Un usage modéré est préconisé : le doudou apparaît à l’heure de dormir, quand l’enfant pleure, qu’il est fatigué, ou quand la mère s’éloigne. Un enfant qui ne s’en sépare jamais, en quelque sorte, refuse à la fois la pure intériorité et la pure extériorité : son développement affectif risque d’être retardé. Ou encore, cet attachement excessif fait signe vers une carence de soin du côté des parents (bien souvent malgré eux, voire inconsciente).
D’autre part, son absence peut témoigner d’une dimension pathologique chez l’enfant, mais le travail de thérapie répare cette absence d’aire de construction et de développement de l’extériorité et de l’intériorité.

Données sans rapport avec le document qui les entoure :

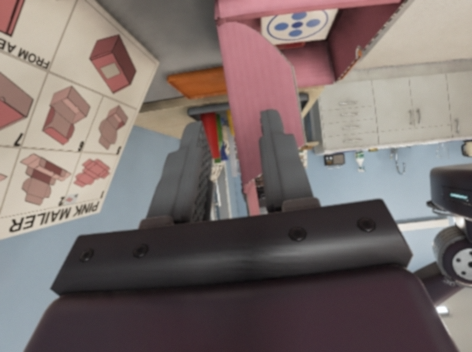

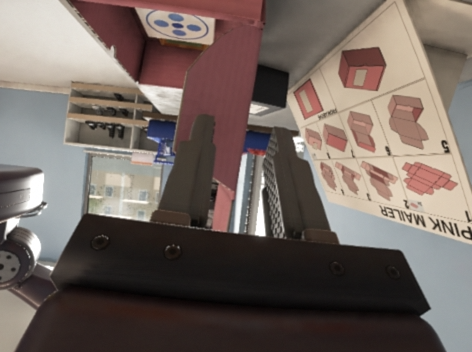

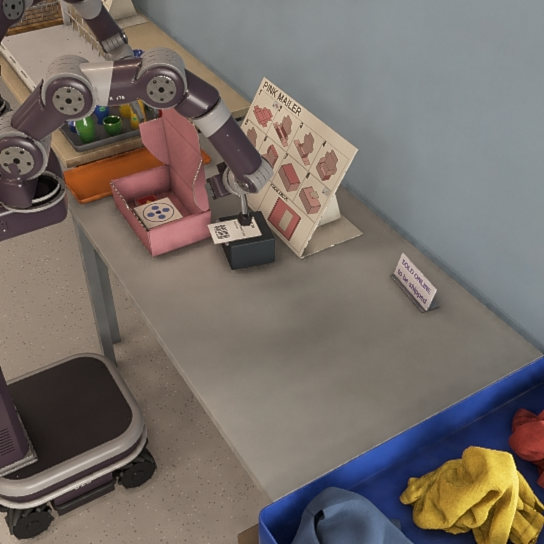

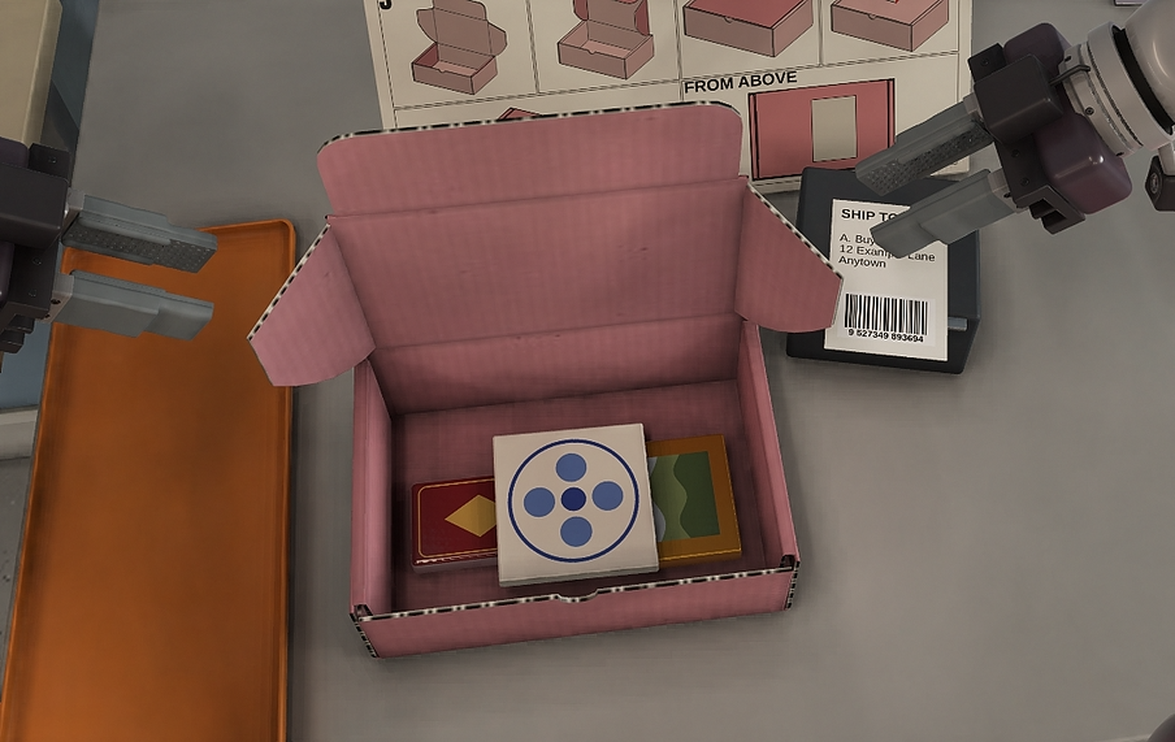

Par la redécouverte et la théorisation de la fonction du traditionnel « doudou », Donald Winnicott, nous révèle les étapes fondamentales du développement de l’enfant et de sa capacité à se construire une ébauche d’autonomie et de liberté.

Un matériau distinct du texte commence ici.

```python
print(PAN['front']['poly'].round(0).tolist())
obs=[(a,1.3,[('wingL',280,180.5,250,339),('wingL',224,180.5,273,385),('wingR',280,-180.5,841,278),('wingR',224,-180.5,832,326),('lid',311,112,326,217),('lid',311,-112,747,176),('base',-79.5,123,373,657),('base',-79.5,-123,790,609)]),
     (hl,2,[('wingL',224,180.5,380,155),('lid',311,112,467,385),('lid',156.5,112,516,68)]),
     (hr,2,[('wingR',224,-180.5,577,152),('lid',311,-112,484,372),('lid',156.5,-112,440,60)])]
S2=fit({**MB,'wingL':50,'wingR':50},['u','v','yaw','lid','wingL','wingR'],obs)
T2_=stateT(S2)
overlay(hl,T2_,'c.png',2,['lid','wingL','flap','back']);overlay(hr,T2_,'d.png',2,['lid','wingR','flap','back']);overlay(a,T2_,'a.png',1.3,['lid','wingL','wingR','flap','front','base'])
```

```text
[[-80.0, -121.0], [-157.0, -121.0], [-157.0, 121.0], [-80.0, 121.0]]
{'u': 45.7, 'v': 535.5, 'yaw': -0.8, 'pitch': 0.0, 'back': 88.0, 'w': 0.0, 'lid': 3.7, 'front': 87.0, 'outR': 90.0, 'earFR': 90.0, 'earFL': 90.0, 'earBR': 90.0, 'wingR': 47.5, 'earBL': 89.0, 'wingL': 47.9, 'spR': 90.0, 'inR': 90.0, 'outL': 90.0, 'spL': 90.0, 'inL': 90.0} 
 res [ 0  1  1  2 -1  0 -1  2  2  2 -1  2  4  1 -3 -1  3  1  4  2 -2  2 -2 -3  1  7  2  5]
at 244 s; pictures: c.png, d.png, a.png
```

Références :Les objets transitionnels, Jeu et Réalité.
Pour répondre à la question de Gorana Arnaud: A quel âge apparait l'objet transitionnel et à quel âge il disparaît:
Comme pour l'Oedipe ou un des phases libidinales, il n'est Pas possible de donner un âge exact: ça dépend des individus. Mais on peut dire que le doudou apparaît entre six mois et un an (souvent, il y a un "doudou de première génération, et un doudou de seconde génération) et il disparaît entre trois et cinq ans, selon la maturité affective et l'état de sécurisation de l'enfant.
Merci pour ta question Gorana. Bien qu’on ne puisse faire de généralité, doudou apparaît dans la vie de l’enfant aux alentours de 5 à 6 mois. Winnicott parle d’objets transitionnels de première et deuxième génération. Il est abandonné entre 4 et 6 ans et tombe réellement aux oubliettes, pour parfois réapparaître à l’occasion d’insécurité, d’angoisse ou de phobie, qui déclenchent une certaine régression chez l’enfant. Certains enfants néanmoins gardent leur doudou beaucoup plus tard. J’ai même eu une patiente de 23 ans qui ne pouvait pas s’en séparer avant la fin de sa longue thérapie !

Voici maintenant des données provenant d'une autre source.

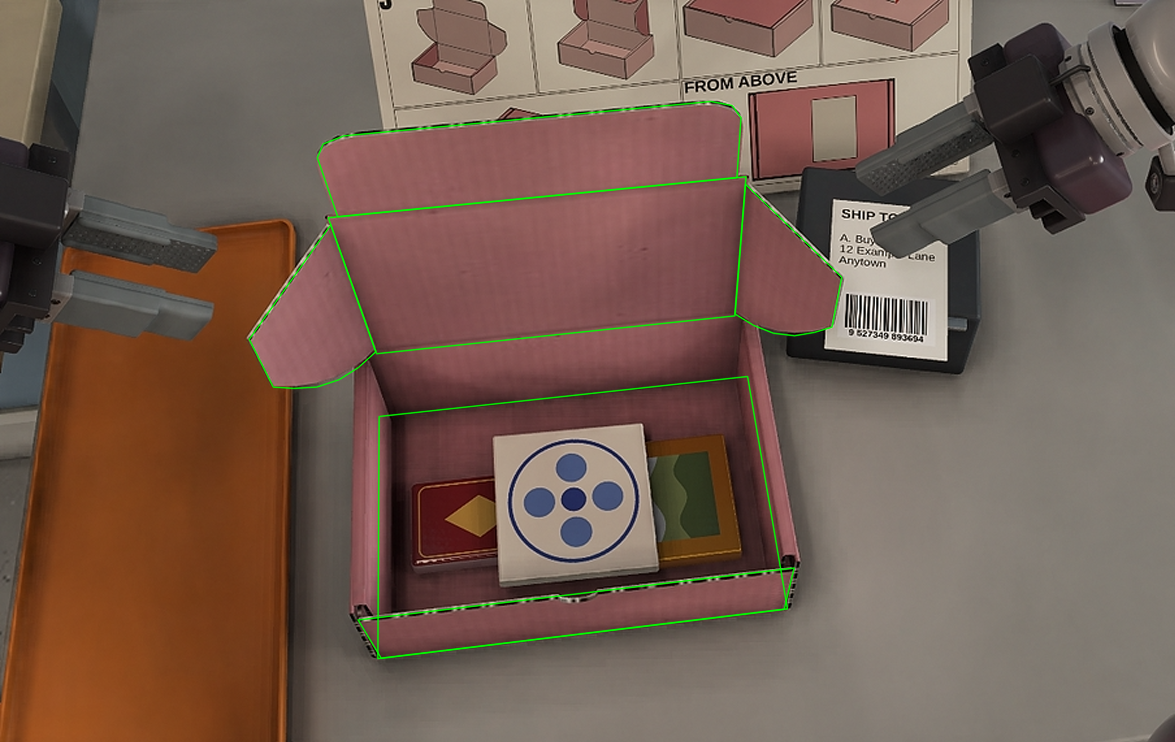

Pour ce qui est de l’objet autistique, il n’a pas du tout la même fonction: il vient compléter en quelque sorte le corps de…
Bonjour, j'aurais une question; le doudou apparait vers quelle age? Et est abandonné vers quel age? Merci pour la réponse. Aussi, si le doudou n'est pas une peluche ou une petite couverture mais un objet dur, disons une petite voiture, faut il être vigilant quant aux signes de l'autisme ou pas forcement?